– Но мама говорит, что у мужчин другой склад ума, не лучше, чем у нас, но другой, и они могут выполнять работу, которая нам не под силу, – сказала я.
– О, я говорю не про их работу, а про все эти состояния, в которые они вечно впадают. Твой папа только и говорит о том, что мир рушится. Но разве это не означает всего лишь то, что остальные люди будут жить так же, как вынуждены жить вы и ваша мама из-за него? И если моего папу так огорчают ужасы жизни, почему он совсем не старается сделать ее менее ужасной для нас с мамой? Если его так огорчает мысль, что кто-то болеет раком, почему ему не приходит в голову, что мы с мамой точно так же можем заболеть, как и все прочие люди, и он не позволяет нам никаких радостей?

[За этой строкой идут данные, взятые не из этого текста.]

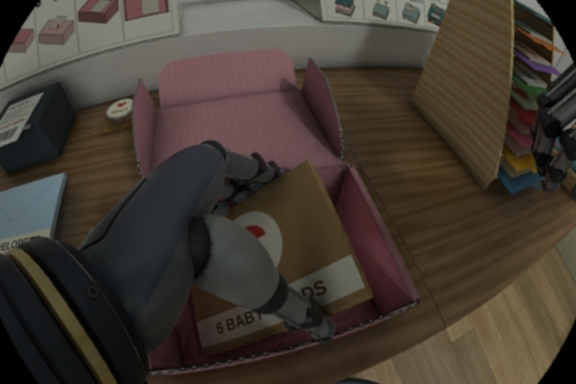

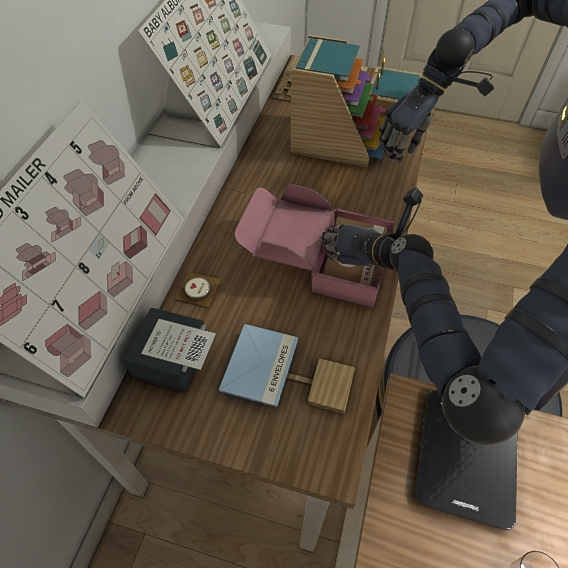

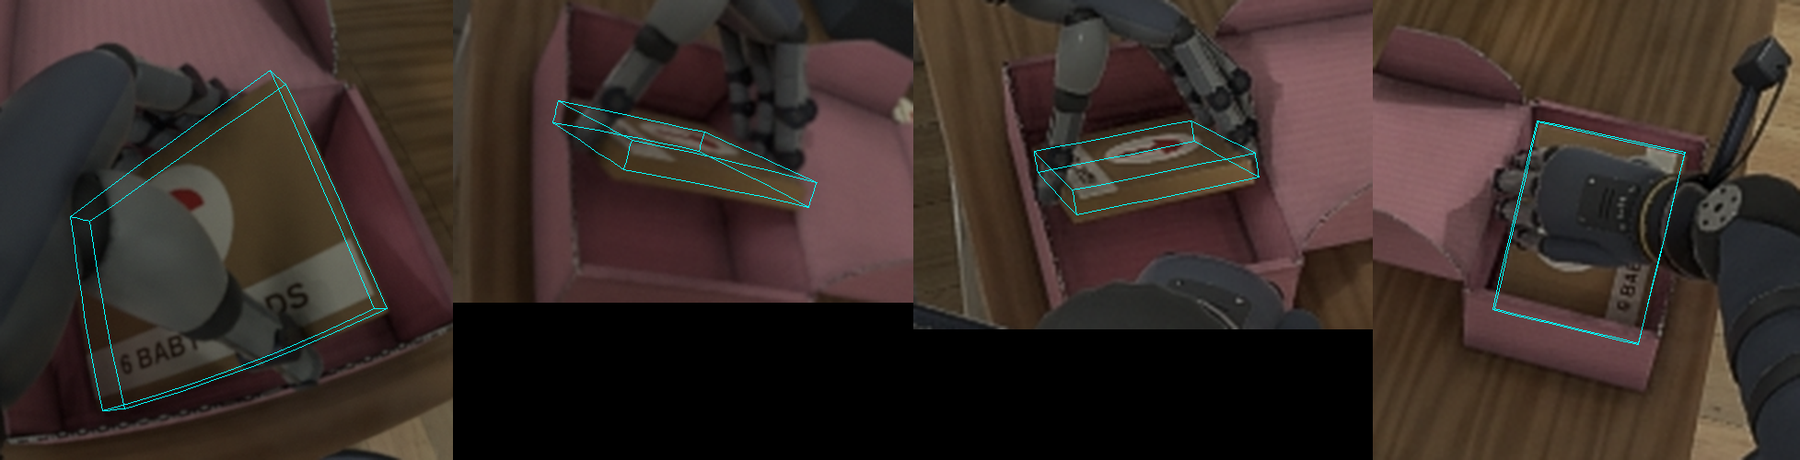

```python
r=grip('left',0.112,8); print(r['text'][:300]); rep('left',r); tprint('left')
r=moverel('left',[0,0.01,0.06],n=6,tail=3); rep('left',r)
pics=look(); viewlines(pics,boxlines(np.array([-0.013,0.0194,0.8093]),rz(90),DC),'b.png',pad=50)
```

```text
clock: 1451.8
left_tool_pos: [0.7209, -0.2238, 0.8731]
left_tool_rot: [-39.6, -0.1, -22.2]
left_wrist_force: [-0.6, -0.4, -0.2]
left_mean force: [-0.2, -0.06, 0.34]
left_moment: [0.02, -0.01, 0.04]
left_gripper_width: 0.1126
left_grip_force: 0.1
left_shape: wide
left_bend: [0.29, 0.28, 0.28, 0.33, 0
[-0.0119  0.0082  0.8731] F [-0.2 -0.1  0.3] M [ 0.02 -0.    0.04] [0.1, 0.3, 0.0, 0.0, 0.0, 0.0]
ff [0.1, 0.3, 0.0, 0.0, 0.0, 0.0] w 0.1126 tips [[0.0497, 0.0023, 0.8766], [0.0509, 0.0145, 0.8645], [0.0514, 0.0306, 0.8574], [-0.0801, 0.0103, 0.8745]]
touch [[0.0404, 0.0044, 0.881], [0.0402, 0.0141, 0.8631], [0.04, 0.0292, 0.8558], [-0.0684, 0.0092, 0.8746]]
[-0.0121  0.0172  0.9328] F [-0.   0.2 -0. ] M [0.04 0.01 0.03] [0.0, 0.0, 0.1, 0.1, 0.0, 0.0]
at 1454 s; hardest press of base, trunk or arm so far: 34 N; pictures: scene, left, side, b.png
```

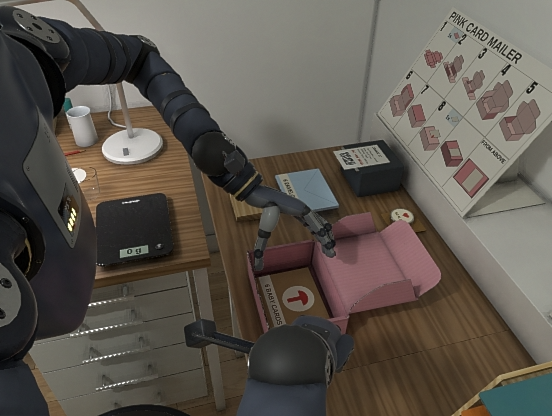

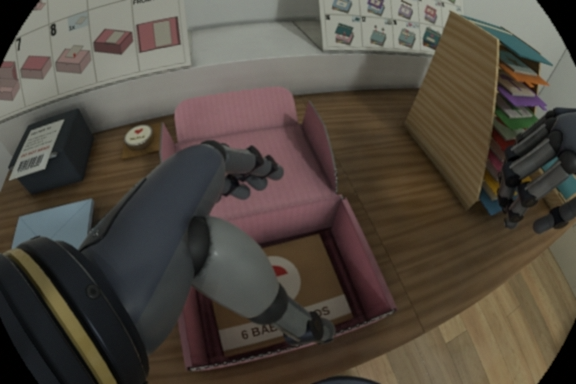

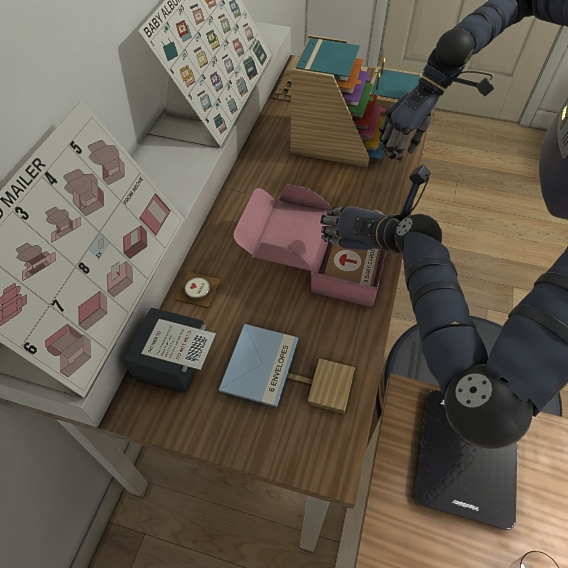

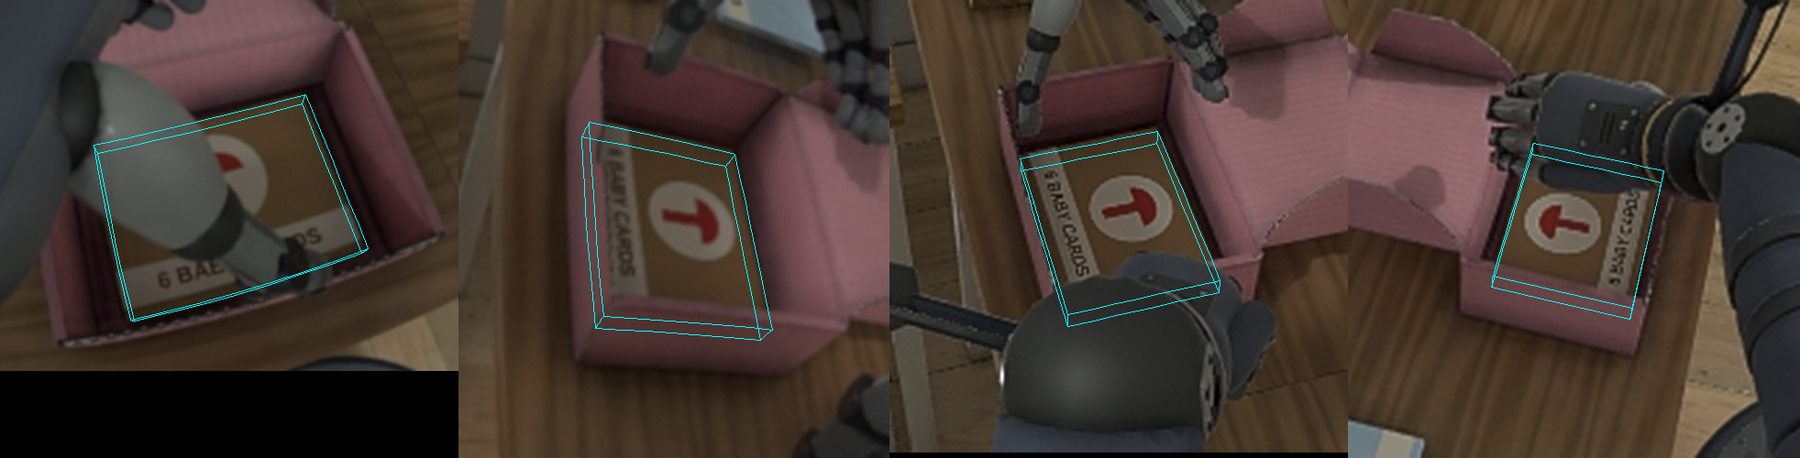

– Да, если подумать, это гадко, – сказала я. – Но они ничего не могут с собой поделать. Никто не учит быков реветь и бить копытом, они такие от природы. Но нам надо идти. Нас зовет мама.
Она не двинулась с места и продолжила:
– И только представь, как глупо они будут выглядеть потом.
– Когда? Почему? – с раздражением спросила я. Я чувствовала, что в этом разговоре есть что-то кощунственное.
– Ну, если они так говорят, значит, мир и правда становится хуже и хуже, – объяснила она. – Ведь наши папы очень умные. Значит, сегодня жизнь не так тяжела, как станет в будущем, когда мы вырастем. Но сейчас-то у наших пап все очень хорошо. Твоего папу кто-то всегда спасает в последнюю минуту, а мой зарабатывает очень много денег. Но что касается тебя, меня, Корделии, Мэри и Ричарда Куина, все беды, которые пророчат папы, обрушатся на нас. Это нам придется терпеть лишения и совершать героические поступки. – Она залилась смехом, который показался мне слегка недобрым. – О, какими паникерами тогда покажутся нам папы.
Я спускалась за ней по лестнице, как в тумане. В подобных разговорах не было ничего удивительного во времена, когда феминизм распространялся с быстротой лесного пожара даже в домах вроде нашего, где отцы категорически осуждали его, а матерям не хватало времени, чтобы об этом задуматься, и куда не попадало никакой пропагандистской литературы. В конце концов, нам недоставало всего пары лет до возраста, когда мы могли бы поступить в университет, если бы обладали соответствующим складом ума, а в те годы многие студентки обсуждали своих отцов так же неуважительно, хоть и не настолько простодушно. Но я была ошеломлена не меньше, чем на вечеринке Нэнси Филлипс, когда Розамунда, которую мы считали совершенно немузыкальной, повернулась ко мне и заметила, что фортепиано расстроено. Она никогда никого не критиковала. Все ее высказывания казались неизменно пресными. Когда мы злились из-за того, что Корделия играет на скрипке, Розамунда всегда отмечала (и позже мы поняли, что это и было самое главное), что она очаровательно смотрится со скрипкой и что почти у всех локти уродливые, а у нее – красивые. Но сейчас Розамунда на корню срубила какое-то дерево, которому я еще не готова была даже дать имя; и, кроме того, мне не понравилось, что она высмеивает то, что ее злит. В нашей семье к ненависти относились без юмора, и в то время мне казалось, что это единственный честный способ борьбы. Нельзя бить людей ниже пояса или лишать их образ серьезности. Но пришлось признать, что сейчас эти правила были неприменимы. Она рассуждала не так, словно ненавидела моего или своего отца; она просто посмеялась над ними, лежа на моей кровати среди своих разметавшихся золотистых волос.